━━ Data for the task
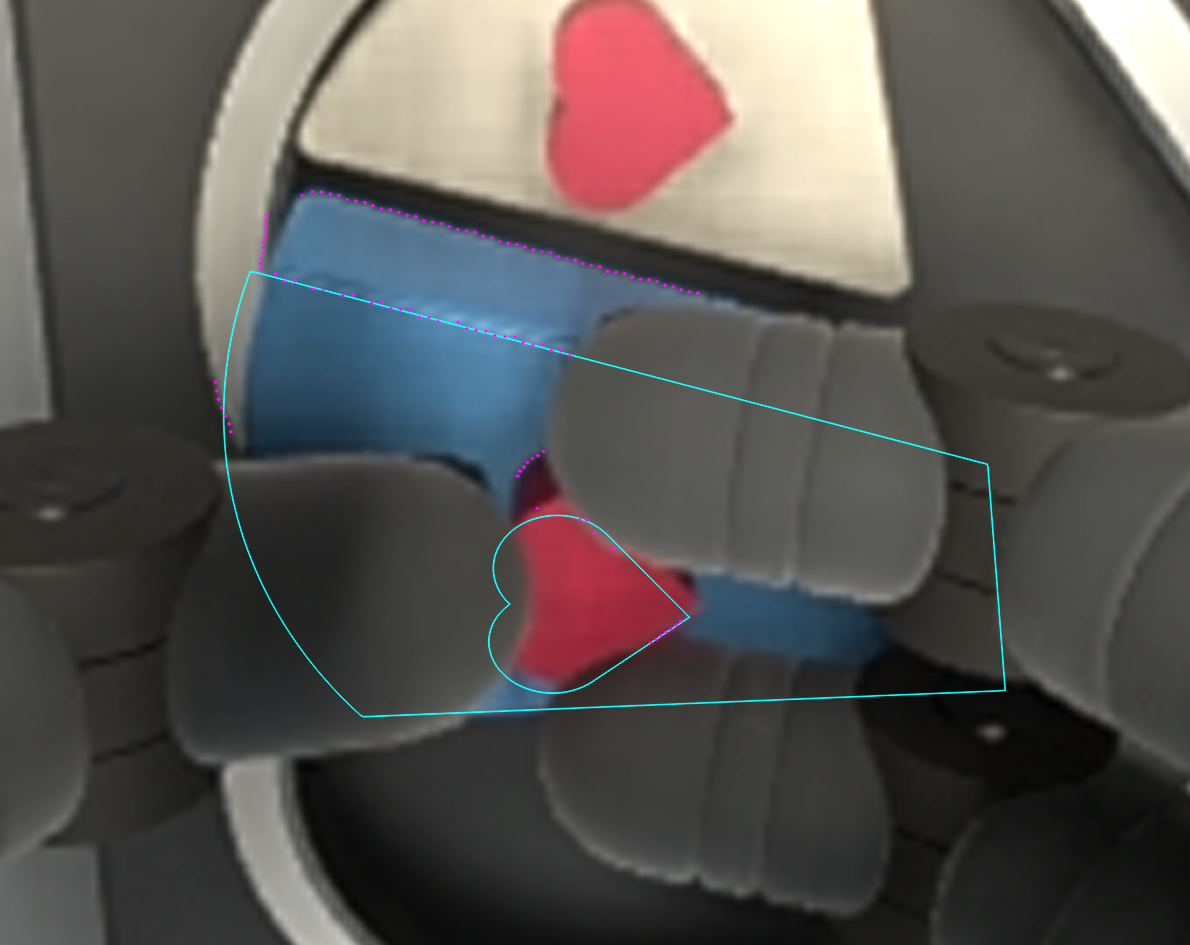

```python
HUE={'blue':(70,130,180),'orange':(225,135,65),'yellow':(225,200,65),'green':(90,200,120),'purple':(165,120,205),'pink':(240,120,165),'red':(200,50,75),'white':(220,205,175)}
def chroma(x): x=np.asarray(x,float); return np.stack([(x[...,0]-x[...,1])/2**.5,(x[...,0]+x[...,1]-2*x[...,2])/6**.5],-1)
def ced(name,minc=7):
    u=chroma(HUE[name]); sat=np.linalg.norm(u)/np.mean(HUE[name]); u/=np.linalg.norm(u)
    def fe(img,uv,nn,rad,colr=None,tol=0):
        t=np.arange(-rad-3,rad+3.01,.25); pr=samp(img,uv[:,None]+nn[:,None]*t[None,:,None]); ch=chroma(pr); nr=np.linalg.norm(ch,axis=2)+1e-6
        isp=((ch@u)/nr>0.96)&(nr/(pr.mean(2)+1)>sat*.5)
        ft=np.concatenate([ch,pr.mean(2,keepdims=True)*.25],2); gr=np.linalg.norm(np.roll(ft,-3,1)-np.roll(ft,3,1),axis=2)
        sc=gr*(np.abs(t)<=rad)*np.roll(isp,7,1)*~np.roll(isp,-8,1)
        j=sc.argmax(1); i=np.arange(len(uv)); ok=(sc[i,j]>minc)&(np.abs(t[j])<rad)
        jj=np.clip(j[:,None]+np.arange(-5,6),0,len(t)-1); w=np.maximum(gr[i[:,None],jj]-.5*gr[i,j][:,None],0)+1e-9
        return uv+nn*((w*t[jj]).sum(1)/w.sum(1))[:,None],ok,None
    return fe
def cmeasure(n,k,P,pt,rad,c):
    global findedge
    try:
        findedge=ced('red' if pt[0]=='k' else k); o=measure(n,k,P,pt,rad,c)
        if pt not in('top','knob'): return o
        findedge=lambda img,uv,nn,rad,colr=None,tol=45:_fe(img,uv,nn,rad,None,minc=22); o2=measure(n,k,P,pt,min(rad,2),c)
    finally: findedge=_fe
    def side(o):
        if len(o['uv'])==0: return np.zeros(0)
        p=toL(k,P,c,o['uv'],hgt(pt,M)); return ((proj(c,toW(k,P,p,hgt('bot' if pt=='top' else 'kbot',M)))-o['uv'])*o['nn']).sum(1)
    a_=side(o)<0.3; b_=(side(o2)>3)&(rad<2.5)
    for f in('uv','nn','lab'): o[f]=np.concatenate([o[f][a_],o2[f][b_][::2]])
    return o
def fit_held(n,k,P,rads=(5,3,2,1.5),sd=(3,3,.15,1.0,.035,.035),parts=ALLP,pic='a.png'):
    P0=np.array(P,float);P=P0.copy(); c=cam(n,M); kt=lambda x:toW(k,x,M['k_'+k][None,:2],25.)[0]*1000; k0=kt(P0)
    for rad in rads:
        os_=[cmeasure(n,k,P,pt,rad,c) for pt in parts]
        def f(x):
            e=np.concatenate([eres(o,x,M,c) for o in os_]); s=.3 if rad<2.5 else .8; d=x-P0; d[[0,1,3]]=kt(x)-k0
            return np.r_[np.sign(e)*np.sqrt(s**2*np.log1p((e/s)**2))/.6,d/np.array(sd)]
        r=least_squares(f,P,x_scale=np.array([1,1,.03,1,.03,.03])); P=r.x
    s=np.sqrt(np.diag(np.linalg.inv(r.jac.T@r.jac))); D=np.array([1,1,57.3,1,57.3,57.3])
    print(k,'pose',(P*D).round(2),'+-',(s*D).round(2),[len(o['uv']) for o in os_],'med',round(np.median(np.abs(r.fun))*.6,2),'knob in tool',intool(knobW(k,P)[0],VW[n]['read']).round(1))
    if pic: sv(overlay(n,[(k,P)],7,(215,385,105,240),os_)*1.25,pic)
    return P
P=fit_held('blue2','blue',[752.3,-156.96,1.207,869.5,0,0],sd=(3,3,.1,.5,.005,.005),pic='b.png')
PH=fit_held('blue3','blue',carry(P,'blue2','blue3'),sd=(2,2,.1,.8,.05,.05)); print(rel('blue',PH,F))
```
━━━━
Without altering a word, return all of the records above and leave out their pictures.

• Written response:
```python
HUE={'blue':(70,130,180),'orange':(225,135,65),'yellow':(225,200,65),'green':(90,200,120),'purple':(165,120,205),'pink':(240,120,165),'red':(200,50,75),'white':(220,205,175)}
def chroma(x): x=np.asarray(x,float); return np.stack([(x[...,0]-x[...,1])/2**.5,(x[...,0]+x[...,1]-2*x[...,2])/6**.5],-1)
def ced(name,minc=7):
    u=chroma(HUE[name]); sat=np.linalg.norm(u)/np.mean(HUE[name]); u/=np.linalg.norm(u)
    def fe(img,uv,nn,rad,colr=None,tol=0):
        t=np.arange(-rad-3,rad+3.01,.25); pr=samp(img,uv[:,None]+nn[:,None]*t[None,:,None]); ch=chroma(pr); nr=np.linalg.norm(ch,axis=2)+1e-6
        isp=((ch@u)/nr>0.96)&(nr/(pr.mean(2)+1)>sat*.5)
        ft=np.concatenate([ch,pr.mean(2,keepdims=True)*.25],2); gr=np.linalg.norm(np.roll(ft,-3,1)-np.roll(ft,3,1),axis=2)
        sc=gr*(np.abs(t)<=rad)*np.roll(isp,7,1)*~np.roll(isp,-8,1)
        j=sc.argmax(1); i=np.arange(len(uv)); ok=(sc[i,j]>minc)&(np.abs(t[j])<rad)
        jj=np.clip(j[:,None]+np.arange(-5,6),0,len(t)-1); w=np.maximum(gr[i[:,None],jj]-.5*gr[i,j][:,None],0)+1e-9
        return uv+nn*((w*t[jj]).sum(1)/w.sum(1))[:,None],ok,None
    return fe
def cmeasure(n,k,P,pt,rad,c):
    global findedge
    try:
        findedge=ced('red' if pt[0]=='k' else k); o=measure(n,k,P,pt,rad,c)
        if pt not in('top','knob'): return o
        findedge=lambda img,uv,nn,rad,colr=None,tol=45:_fe(img,uv,nn,rad,None,minc=22); o2=measure(n,k,P,pt,min(rad,2),c)
    finally: findedge=_fe
    def side(o):
        if len(o['uv'])==0: return np.zeros(0)
        p=toL(k,P,c,o['uv'],hgt(pt,M)); return ((proj(c,toW(k,P,p,hgt('bot' if pt=='top' else 'kbot',M)))-o['uv'])*o['nn']).sum(1)
    a_=side(o)<0.3; b_=(side(o2)>3)&(rad<2.5)
    for f in('uv','nn','lab'): o[f]=np.concatenate([o[f][a_],o2[f][b_][::2]])
    return o
def fit_held(n,k,P,rads=(5,3,2,1.5),sd=(3,3,.15,1.0,.035,.035),parts=ALLP,pic='a.png'):
    P0=np.array(P,float);P=P0.copy(); c=cam(n,M); kt=lambda x:toW(k,x,M['k_'+k][None,:2],25.)[0]*1000; k0=kt(P0)
    for rad in rads:
        os_=[cmeasure(n,k,P,pt,rad,c) for pt in parts]
        def f(x):
            e=np.concatenate([eres(o,x,M,c) for o in os_]); s=.3 if rad<2.5 else .8; d=x-P0; d[[0,1,3]]=kt(x)-k0
            return np.r_[np.sign(e)*np.sqrt(s**2*np.log1p((e/s)**2))/.6,d/np.array(sd)]
        r=least_squares(f,P,x_scale=np.array([1,1,.03,1,.03,.03])); P=r.x
    s=np.sqrt(np.diag(np.linalg.inv(r.jac.T@r.jac))); D=np.array([1,1,57.3,1,57.3,57.3])
    print(k,'pose',(P*D).round(2),'+-',(s*D).round(2),[len(o['uv']) for o in os_],'med',round(np.median(np.abs(r.fun))*.6,2),'knob in tool',intool(knobW(k,P)[0],VW[n]['read']).round(1))
    if pic: sv(overlay(n,[(k,P)],7,(215,385,105,240),os_)*1.25,pic)
    return P
P=fit_held('blue2','blue',[752.3,-156.96,1.207,869.5,0,0],sd=(3,3,.1,.5,.005,.005),pic='b.png')
PH=fit_held('blue3','blue',carry(P,'blue2','blue3'),sd=(2,2,.1,.8,.05,.05)); print(rel('blue',PH,F))
```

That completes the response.